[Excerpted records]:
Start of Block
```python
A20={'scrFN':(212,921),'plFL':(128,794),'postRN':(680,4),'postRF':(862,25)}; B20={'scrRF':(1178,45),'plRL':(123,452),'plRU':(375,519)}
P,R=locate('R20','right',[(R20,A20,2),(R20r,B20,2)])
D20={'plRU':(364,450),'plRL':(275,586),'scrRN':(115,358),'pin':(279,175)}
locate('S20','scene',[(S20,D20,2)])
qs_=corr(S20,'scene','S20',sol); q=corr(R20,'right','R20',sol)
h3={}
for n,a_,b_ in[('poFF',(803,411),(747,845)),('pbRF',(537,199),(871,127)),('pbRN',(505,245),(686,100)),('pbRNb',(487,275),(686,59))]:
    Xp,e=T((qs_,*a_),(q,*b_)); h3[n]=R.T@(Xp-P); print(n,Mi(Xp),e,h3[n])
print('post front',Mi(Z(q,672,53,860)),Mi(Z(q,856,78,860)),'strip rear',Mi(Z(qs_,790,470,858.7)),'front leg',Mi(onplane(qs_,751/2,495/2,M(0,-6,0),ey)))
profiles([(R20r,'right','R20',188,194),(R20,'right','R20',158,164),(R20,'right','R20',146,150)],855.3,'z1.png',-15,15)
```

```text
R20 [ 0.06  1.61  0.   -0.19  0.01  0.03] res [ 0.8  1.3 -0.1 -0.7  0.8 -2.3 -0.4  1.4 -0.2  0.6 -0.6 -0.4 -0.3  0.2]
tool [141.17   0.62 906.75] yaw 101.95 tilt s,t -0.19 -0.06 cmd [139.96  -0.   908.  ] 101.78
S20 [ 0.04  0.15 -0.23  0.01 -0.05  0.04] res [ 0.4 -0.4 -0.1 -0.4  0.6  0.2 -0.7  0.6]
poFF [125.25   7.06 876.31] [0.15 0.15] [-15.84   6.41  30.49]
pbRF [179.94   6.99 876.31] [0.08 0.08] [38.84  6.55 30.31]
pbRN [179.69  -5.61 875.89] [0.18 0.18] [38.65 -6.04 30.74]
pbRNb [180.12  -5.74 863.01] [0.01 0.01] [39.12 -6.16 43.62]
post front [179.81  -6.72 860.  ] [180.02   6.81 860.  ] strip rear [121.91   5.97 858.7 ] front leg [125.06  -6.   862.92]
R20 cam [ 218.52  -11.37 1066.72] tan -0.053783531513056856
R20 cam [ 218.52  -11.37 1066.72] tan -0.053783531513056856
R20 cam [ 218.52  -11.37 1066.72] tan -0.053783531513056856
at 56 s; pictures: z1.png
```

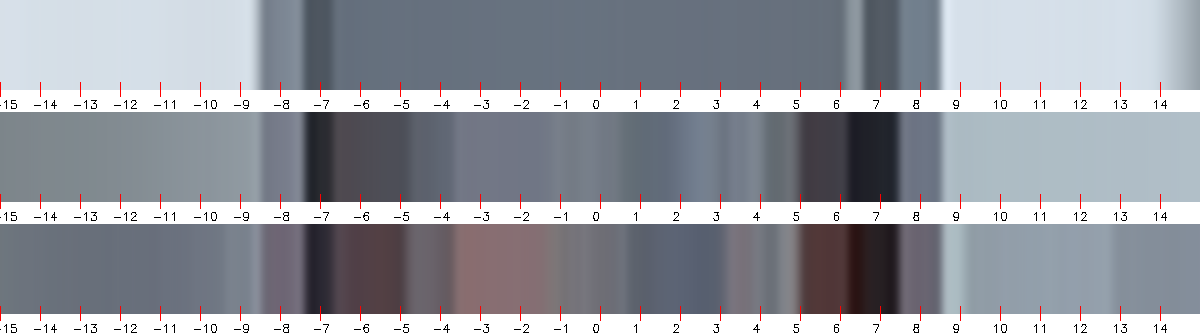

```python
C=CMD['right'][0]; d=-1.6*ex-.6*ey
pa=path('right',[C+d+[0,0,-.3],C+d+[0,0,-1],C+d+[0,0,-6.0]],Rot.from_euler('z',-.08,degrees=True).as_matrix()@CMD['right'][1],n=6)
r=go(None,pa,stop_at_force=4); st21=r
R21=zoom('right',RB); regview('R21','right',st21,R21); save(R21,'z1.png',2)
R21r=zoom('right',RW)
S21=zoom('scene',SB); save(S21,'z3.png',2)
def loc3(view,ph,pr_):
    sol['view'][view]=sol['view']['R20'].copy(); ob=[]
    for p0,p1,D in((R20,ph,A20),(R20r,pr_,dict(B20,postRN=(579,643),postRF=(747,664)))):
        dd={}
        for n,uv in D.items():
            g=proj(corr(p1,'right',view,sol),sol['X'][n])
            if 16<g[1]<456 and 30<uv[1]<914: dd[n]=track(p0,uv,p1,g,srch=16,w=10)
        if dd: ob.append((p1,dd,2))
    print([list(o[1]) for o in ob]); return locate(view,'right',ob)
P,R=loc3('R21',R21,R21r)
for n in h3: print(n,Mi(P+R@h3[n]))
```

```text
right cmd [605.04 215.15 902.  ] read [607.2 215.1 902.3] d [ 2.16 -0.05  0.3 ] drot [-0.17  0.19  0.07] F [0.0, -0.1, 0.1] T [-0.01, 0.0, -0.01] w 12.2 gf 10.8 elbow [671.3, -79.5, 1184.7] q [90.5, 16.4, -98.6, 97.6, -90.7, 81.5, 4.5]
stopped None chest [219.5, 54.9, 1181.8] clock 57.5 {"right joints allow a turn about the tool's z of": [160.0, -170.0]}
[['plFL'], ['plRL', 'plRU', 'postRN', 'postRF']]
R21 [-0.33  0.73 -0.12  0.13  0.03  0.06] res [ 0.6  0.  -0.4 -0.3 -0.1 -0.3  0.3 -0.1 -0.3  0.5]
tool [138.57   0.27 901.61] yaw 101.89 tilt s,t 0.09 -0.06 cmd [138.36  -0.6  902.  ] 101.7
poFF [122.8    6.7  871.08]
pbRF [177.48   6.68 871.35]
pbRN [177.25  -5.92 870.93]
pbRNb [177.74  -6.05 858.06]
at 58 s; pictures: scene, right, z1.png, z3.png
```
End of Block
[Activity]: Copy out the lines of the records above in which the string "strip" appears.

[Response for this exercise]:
print('post front',Mi(Z(q,672,53,860)),Mi(Z(q,856,78,860)),'strip rear',Mi(Z(qs_,790,470,858.7)),'front leg',Mi(onplane(qs_,751/2,495/2,M(0,-6,0),ey)))
post front [179.81  -6.72 860.  ] [180.02   6.81 860.  ] strip rear [121.91   5.97 858.7 ] front leg [125.06  -6.   862.92]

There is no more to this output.